Yesterday marked the start of the school year in Gaza but most schools are being used as shelters for the thousands of families displaced during the conflict. Pupils held memorial ceremonies for those killed, before being sent home.

Despite the escalation in Israel bombardments, Gaza militants have maintained a barrage of rocket fire into Israel.

Crossing closed

Israel yesterday closed the Erez crossing to Gaza after a three Israeli Arabs, employed to drive wounded Gaza residents to Israeli hospitals, were injured by a mortar shell.

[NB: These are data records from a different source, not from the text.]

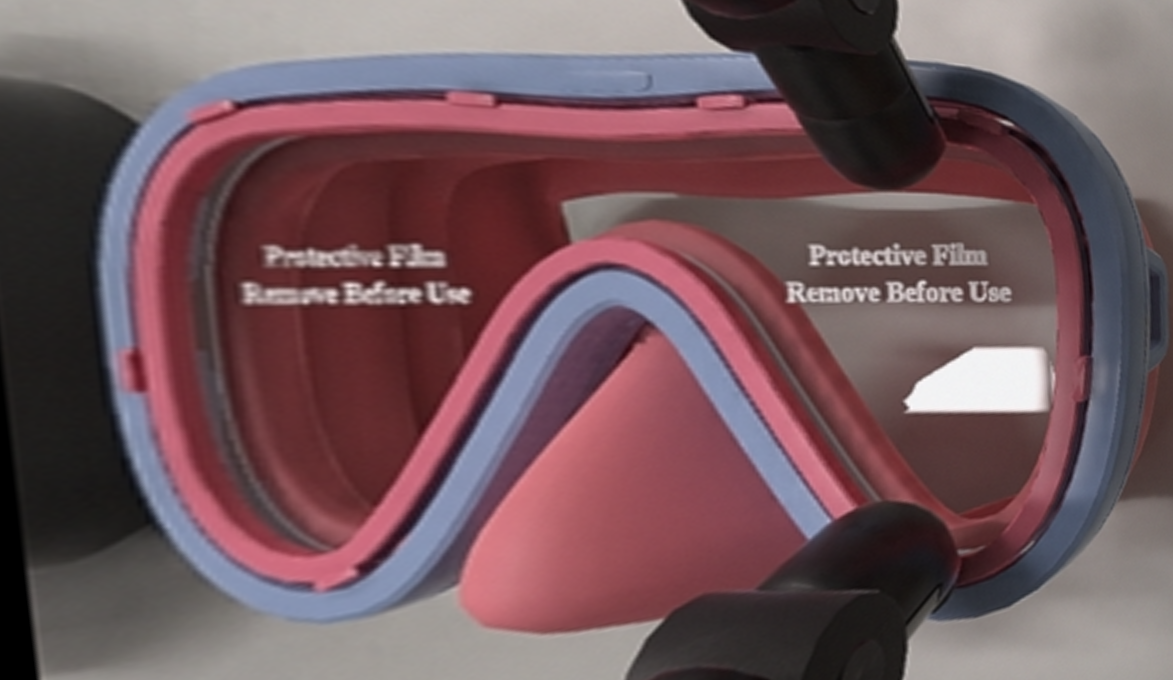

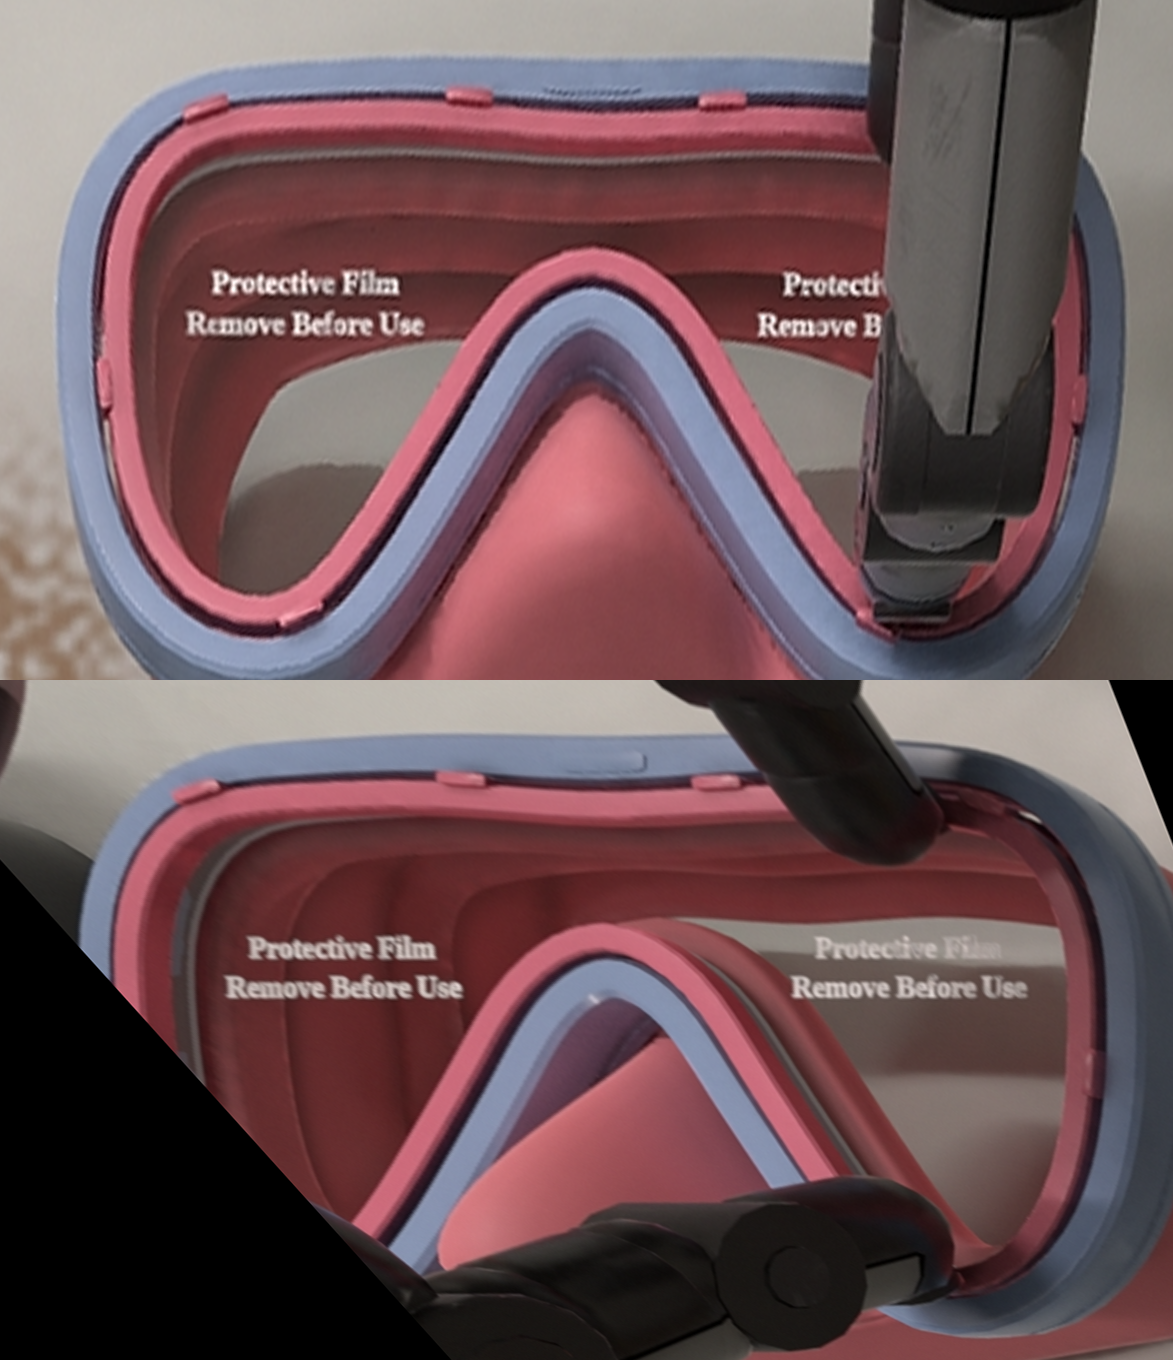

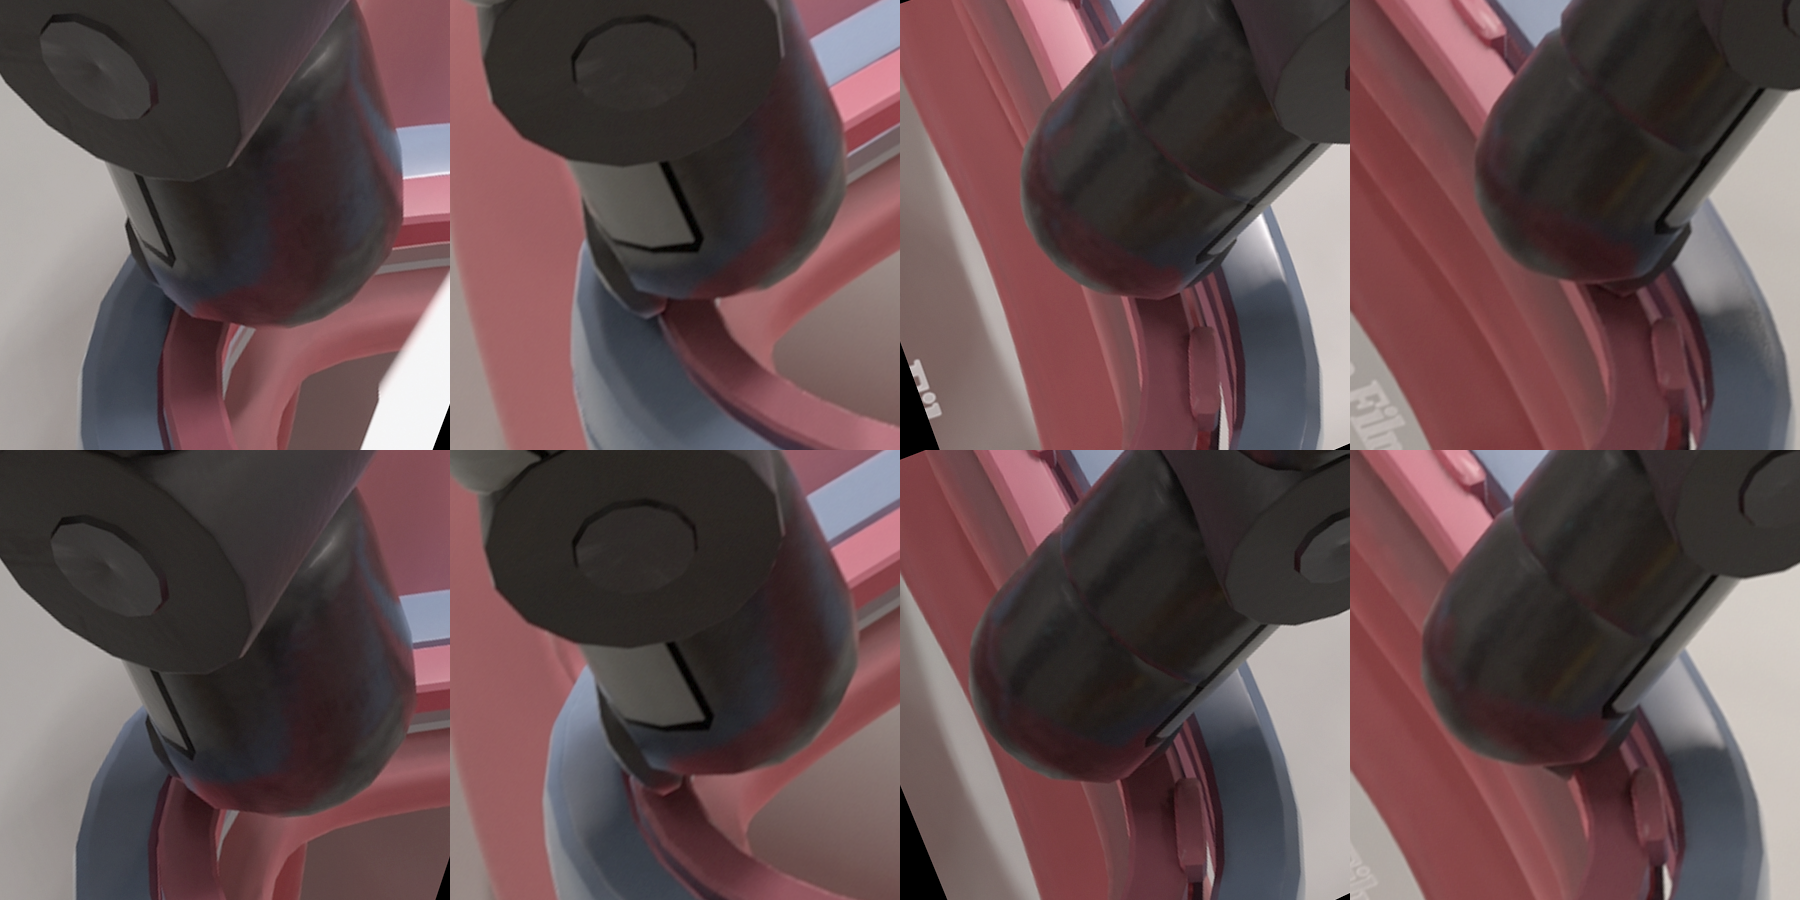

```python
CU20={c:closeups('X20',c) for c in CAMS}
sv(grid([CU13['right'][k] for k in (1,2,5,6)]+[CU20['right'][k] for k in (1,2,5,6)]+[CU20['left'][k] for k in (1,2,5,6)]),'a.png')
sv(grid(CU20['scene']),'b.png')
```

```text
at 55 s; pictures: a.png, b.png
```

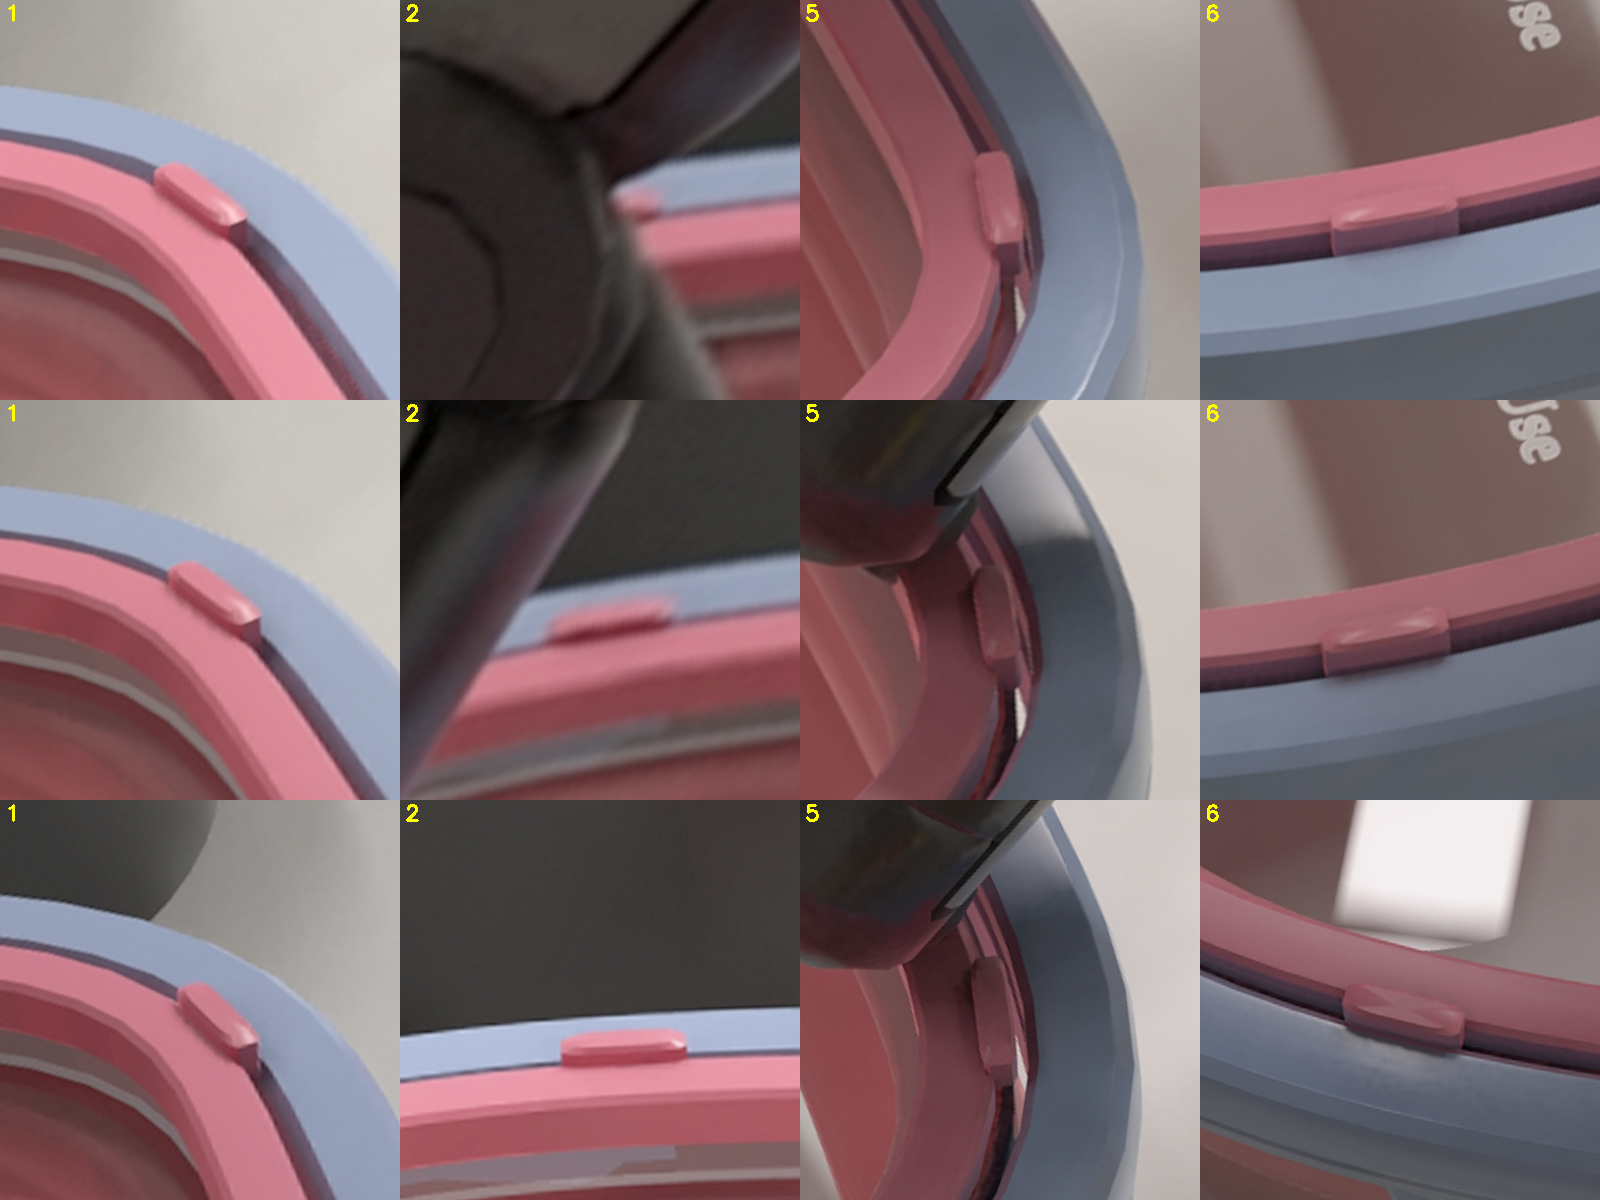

Since the collapse of the temporary truce last week, most of the militant fire has been directed at Israeli communities close to the Gaza border, resulting in thousands of Israeli families leaving their homes. Rockets were also fired at northern Israel overnight Saturday.

Five rockets fired from Syria landed in the Israeli-occupied Golan Heights and a rocket fired from south Lebanon hit an empty house in the western Galilee. Israel complained to UNifil, the United Nations Interim Force in Lebanon, but refrained from returning fire.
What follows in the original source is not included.